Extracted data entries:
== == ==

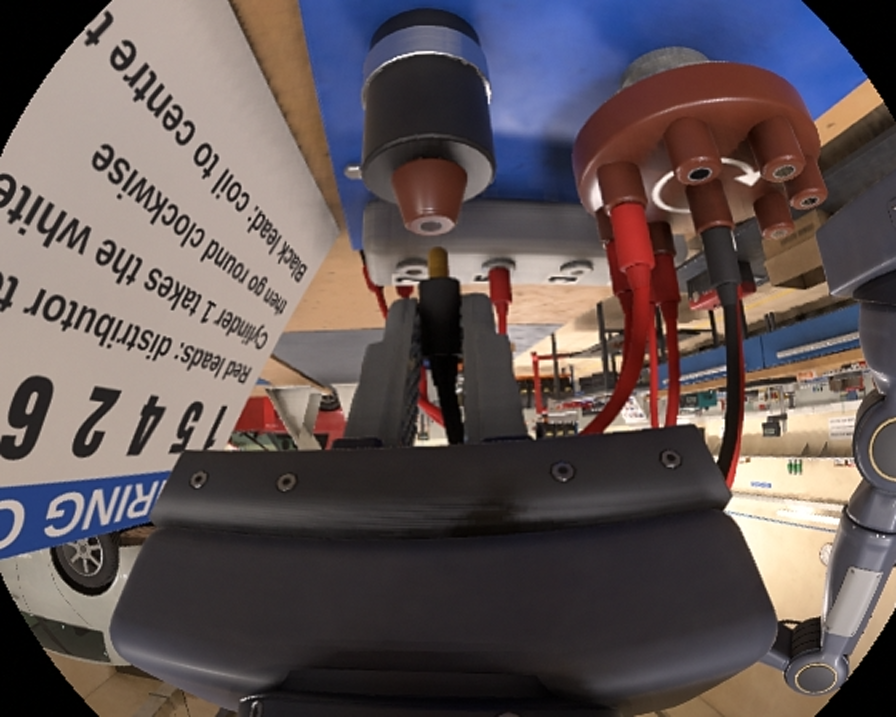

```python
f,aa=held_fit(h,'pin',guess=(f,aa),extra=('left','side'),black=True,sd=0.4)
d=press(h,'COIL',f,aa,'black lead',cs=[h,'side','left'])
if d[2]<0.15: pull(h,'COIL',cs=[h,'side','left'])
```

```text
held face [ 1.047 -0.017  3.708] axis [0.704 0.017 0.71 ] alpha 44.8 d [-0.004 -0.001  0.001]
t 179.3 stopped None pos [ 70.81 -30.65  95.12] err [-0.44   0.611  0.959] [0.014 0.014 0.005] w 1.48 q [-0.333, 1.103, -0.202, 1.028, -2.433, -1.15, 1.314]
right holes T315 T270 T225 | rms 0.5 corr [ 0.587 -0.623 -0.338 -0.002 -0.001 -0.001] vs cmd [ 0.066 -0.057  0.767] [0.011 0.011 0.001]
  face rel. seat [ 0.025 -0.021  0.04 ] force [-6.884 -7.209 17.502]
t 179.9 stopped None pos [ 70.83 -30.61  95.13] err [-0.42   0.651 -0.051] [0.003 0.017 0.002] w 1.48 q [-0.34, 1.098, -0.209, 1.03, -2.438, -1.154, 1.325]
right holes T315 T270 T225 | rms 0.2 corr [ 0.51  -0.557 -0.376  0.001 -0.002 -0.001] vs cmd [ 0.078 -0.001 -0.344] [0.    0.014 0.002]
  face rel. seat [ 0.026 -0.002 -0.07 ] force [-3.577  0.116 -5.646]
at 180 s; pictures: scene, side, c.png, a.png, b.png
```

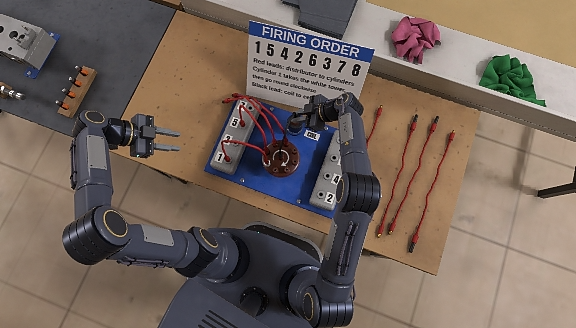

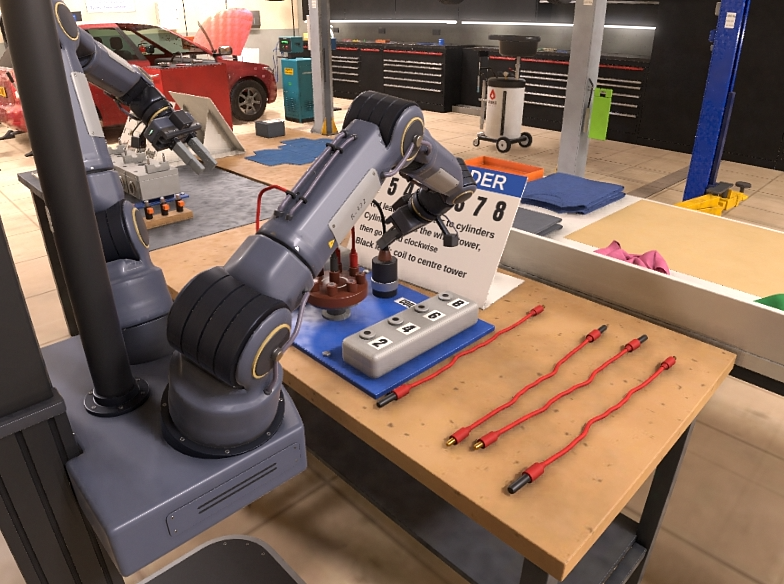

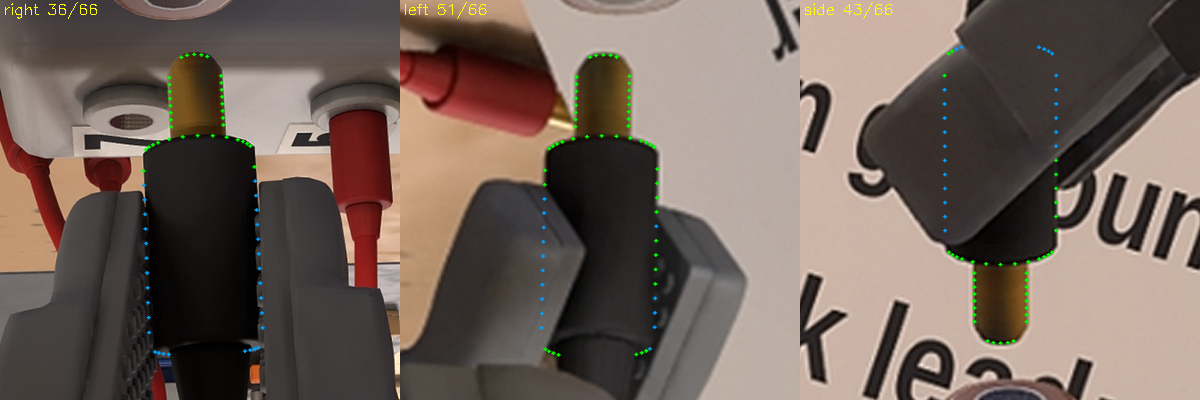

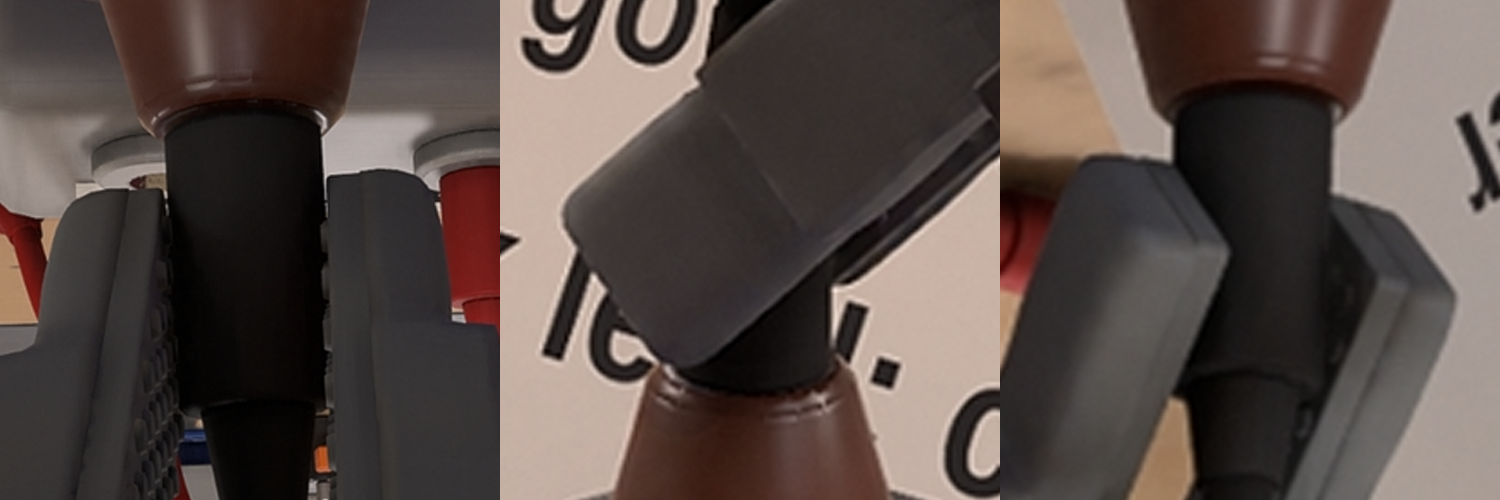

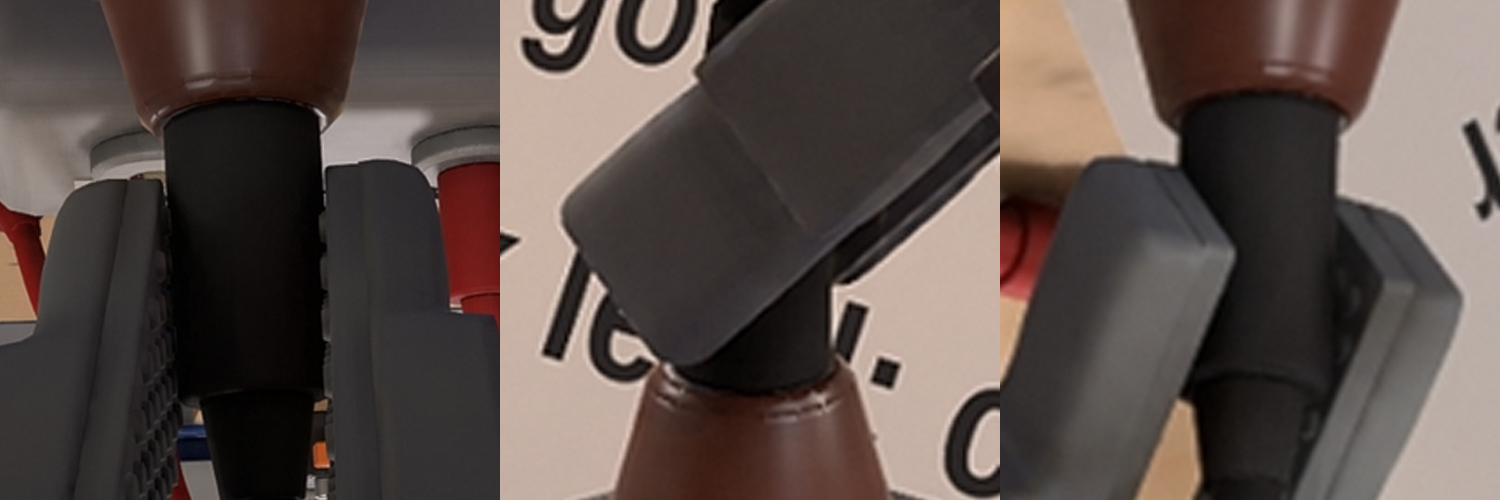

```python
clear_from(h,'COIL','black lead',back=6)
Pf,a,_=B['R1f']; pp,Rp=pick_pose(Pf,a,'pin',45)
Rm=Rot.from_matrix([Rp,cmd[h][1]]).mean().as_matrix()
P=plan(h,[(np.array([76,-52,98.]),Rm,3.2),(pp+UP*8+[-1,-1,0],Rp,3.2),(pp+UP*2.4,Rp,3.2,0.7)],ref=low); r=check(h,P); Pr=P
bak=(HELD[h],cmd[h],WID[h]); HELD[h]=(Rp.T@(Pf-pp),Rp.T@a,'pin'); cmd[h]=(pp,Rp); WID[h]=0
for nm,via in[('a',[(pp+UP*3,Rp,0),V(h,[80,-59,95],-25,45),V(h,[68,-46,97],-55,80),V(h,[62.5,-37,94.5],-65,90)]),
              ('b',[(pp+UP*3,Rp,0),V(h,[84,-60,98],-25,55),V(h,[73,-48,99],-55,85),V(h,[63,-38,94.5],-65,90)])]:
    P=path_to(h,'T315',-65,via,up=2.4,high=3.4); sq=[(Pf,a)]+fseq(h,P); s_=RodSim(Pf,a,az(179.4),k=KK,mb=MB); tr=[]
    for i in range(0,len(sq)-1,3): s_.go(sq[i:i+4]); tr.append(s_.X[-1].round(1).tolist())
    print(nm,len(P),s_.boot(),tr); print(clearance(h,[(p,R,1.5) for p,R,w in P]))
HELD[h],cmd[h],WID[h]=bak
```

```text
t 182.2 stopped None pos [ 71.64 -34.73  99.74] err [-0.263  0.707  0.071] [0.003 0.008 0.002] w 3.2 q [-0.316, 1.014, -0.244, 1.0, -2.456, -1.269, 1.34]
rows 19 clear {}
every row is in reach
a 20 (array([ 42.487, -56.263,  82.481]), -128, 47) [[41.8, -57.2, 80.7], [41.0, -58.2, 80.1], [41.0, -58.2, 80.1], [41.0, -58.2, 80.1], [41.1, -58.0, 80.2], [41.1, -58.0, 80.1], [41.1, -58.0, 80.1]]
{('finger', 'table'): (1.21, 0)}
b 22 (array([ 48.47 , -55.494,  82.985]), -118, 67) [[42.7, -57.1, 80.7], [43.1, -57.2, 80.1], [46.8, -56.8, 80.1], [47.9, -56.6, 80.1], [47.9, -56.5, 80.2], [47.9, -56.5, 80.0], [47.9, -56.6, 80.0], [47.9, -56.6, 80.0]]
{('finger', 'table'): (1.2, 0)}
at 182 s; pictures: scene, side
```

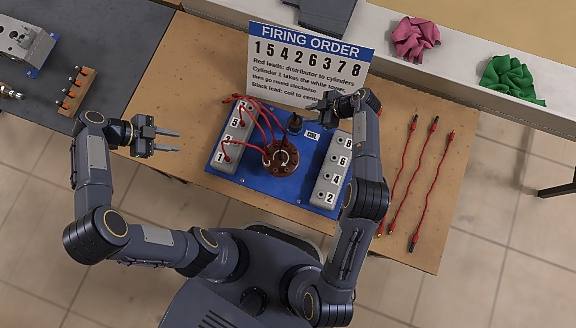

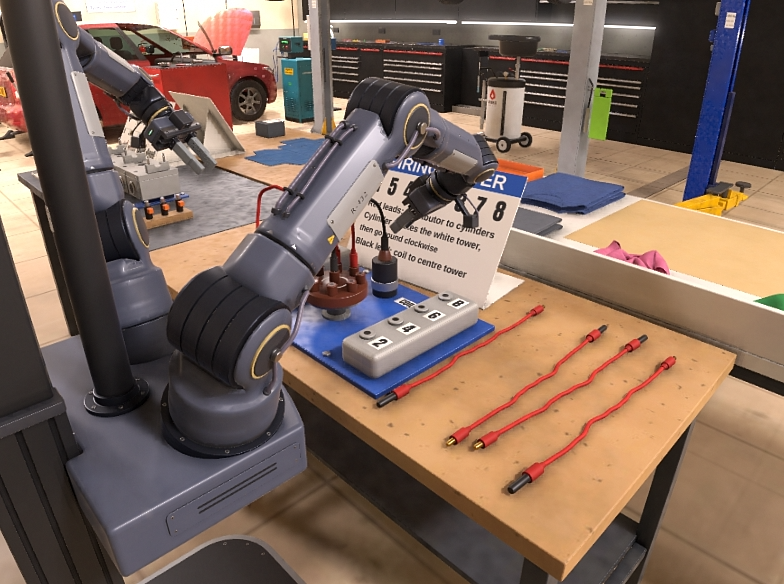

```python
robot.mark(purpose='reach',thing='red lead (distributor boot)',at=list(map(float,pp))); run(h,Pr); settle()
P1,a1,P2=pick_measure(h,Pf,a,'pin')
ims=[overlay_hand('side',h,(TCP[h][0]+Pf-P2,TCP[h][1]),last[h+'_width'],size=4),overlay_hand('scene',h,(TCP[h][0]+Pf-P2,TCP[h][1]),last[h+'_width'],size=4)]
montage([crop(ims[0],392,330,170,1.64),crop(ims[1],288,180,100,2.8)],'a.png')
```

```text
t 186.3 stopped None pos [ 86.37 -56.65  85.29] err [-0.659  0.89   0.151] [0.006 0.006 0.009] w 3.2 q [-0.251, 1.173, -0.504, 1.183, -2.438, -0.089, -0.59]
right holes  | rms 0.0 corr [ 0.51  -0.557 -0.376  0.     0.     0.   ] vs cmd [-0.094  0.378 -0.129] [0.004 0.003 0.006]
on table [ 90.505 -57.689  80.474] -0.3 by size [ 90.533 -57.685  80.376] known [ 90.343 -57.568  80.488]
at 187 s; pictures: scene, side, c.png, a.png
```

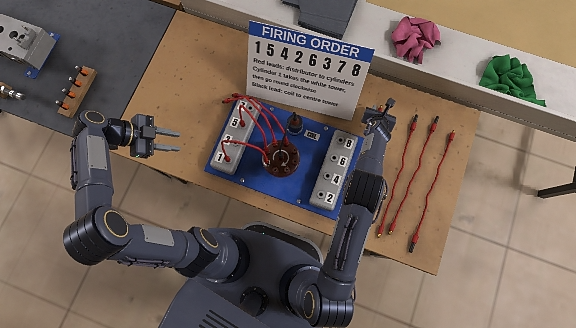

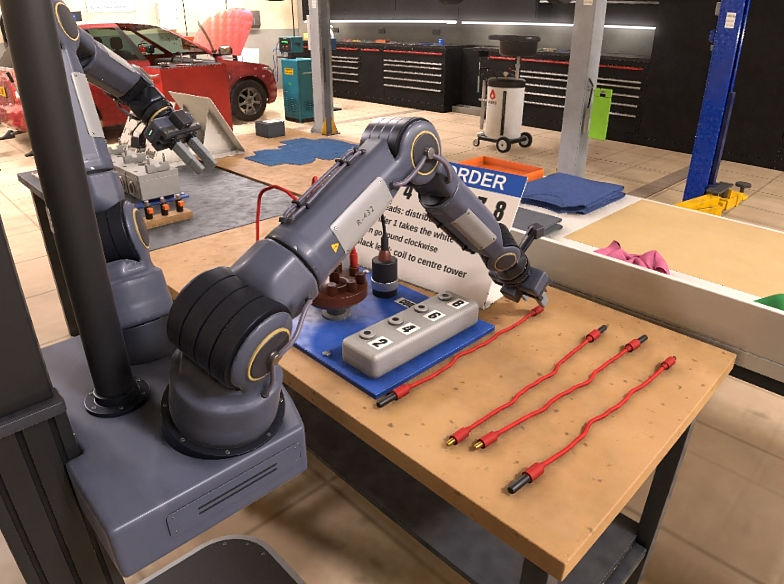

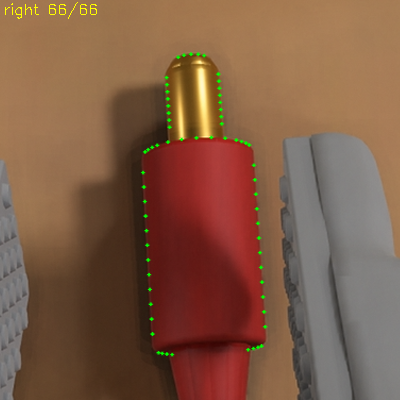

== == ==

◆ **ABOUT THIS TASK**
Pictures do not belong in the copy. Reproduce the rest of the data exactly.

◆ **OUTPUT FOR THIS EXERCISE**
```python
f,aa=held_fit(h,'pin',guess=(f,aa),extra=('left','side'),black=True,sd=0.4)
d=press(h,'COIL',f,aa,'black lead',cs=[h,'side','left'])
if d[2]<0.15: pull(h,'COIL',cs=[h,'side','left'])
```

```text
held face [ 1.047 -0.017  3.708] axis [0.704 0.017 0.71 ] alpha 44.8 d [-0.004 -0.001  0.001]
t 179.3 stopped None pos [ 70.81 -30.65  95.12] err [-0.44   0.611  0.959] [0.014 0.014 0.005] w 1.48 q [-0.333, 1.103, -0.202, 1.028, -2.433, -1.15, 1.314]
right holes T315 T270 T225 | rms 0.5 corr [ 0.587 -0.623 -0.338 -0.002 -0.001 -0.001] vs cmd [ 0.066 -0.057  0.767] [0.011 0.011 0.001]
  face rel. seat [ 0.025 -0.021  0.04 ] force [-6.884 -7.209 17.502]
t 179.9 stopped None pos [ 70.83 -30.61  95.13] err [-0.42   0.651 -0.051] [0.003 0.017 0.002] w 1.48 q [-0.34, 1.098, -0.209, 1.03, -2.438, -1.154, 1.325]
right holes T315 T270 T225 | rms 0.2 corr [ 0.51  -0.557 -0.376  0.001 -0.002 -0.001] vs cmd [ 0.078 -0.001 -0.344] [0.    0.014 0.002]
  face rel. seat [ 0.026 -0.002 -0.07 ] force [-3.577  0.116 -5.646]
at 180 s; pictures: scene, side, c.png, a.png, b.png
```






```python
clear_from(h,'COIL','black lead',back=6)
Pf,a,_=B['R1f']; pp,Rp=pick_pose(Pf,a,'pin',45)
Rm=Rot.from_matrix([Rp,cmd[h][1]]).mean().as_matrix()
P=plan(h,[(np.array([76,-52,98.]),Rm,3.2),(pp+UP*8+[-1,-1,0],Rp,3.2),(pp+UP*2.4,Rp,3.2,0.7)],ref=low); r=check(h,P); Pr=P
bak=(HELD[h],cmd[h],WID[h]); HELD[h]=(Rp.T@(Pf-pp),Rp.T@a,'pin'); cmd[h]=(pp,Rp); WID[h]=0
for nm,via in[('a',[(pp+UP*3,Rp,0),V(h,[80,-59,95],-25,45),V(h,[68,-46,97],-55,80),V(h,[62.5,-37,94.5],-65,90)]),
              ('b',[(pp+UP*3,Rp,0),V(h,[84,-60,98],-25,55),V(h,[73,-48,99],-55,85),V(h,[63,-38,94.5],-65,90)])]:
    P=path_to(h,'T315',-65,via,up=2.4,high=3.4); sq=[(Pf,a)]+fseq(h,P); s_=RodSim(Pf,a,az(179.4),k=KK,mb=MB); tr=[]
    for i in range(0,len(sq)-1,3): s_.go(sq[i:i+4]); tr.append(s_.X[-1].round(1).tolist())
    print(nm,len(P),s_.boot(),tr); print(clearance(h,[(p,R,1.5) for p,R,w in P]))
HELD[h],cmd[h],WID[h]=bak
```

```text
t 182.2 stopped None pos [ 71.64 -34.73  99.74] err [-0.263  0.707  0.071] [0.003 0.008 0.002] w 3.2 q [-0.316, 1.014, -0.244, 1.0, -2.456, -1.269, 1.34]
rows 19 clear {}
every row is in reach
a 20 (array([ 42.487, -56.263,  82.481]), -128, 47) [[41.8, -57.2, 80.7], [41.0, -58.2, 80.1], [41.0, -58.2, 80.1], [41.0, -58.2, 80.1], [41.1, -58.0, 80.2], [41.1, -58.0, 80.1], [41.1, -58.0, 80.1]]
{('finger', 'table'): (1.21, 0)}
b 22 (array([ 48.47 , -55.494,  82.985]), -118, 67) [[42.7, -57.1, 80.7], [43.1, -57.2, 80.1], [46.8, -56.8, 80.1], [47.9, -56.6, 80.1], [47.9, -56.5, 80.2], [47.9, -56.5, 80.0], [47.9, -56.6, 80.0], [47.9, -56.6, 80.0]]
{('finger', 'table'): (1.2, 0)}
at 182 s; pictures: scene, side
```



```python
robot.mark(purpose='reach',thing='red lead (distributor boot)',at=list(map(float,pp))); run(h,Pr); settle()
P1,a1,P2=pick_measure(h,Pf,a,'pin')
ims=[overlay_hand('side',h,(TCP[h][0]+Pf-P2,TCP[h][1]),last[h+'_width'],size=4),overlay_hand('scene',h,(TCP[h][0]+Pf-P2,TCP[h][1]),last[h+'_width'],size=4)]
montage([crop(ims[0],392,330,170,1.64),crop(ims[1],288,180,100,2.8)],'a.png')
```

```text
t 186.3 stopped None pos [ 86.37 -56.65  85.29] err [-0.659  0.89   0.151] [0.006 0.006 0.009] w 3.2 q [-0.251, 1.173, -0.504, 1.183, -2.438, -0.089, -0.59]
right holes  | rms 0.0 corr [ 0.51  -0.557 -0.376  0.     0.     0.   ] vs cmd [-0.094  0.378 -0.129] [0.004 0.003 0.006]
on table [ 90.505 -57.689  80.474] -0.3 by size [ 90.533 -57.685  80.376] known [ 90.343 -57.568  80.488]
at 187 s; pictures: scene, side, c.png, a.png
```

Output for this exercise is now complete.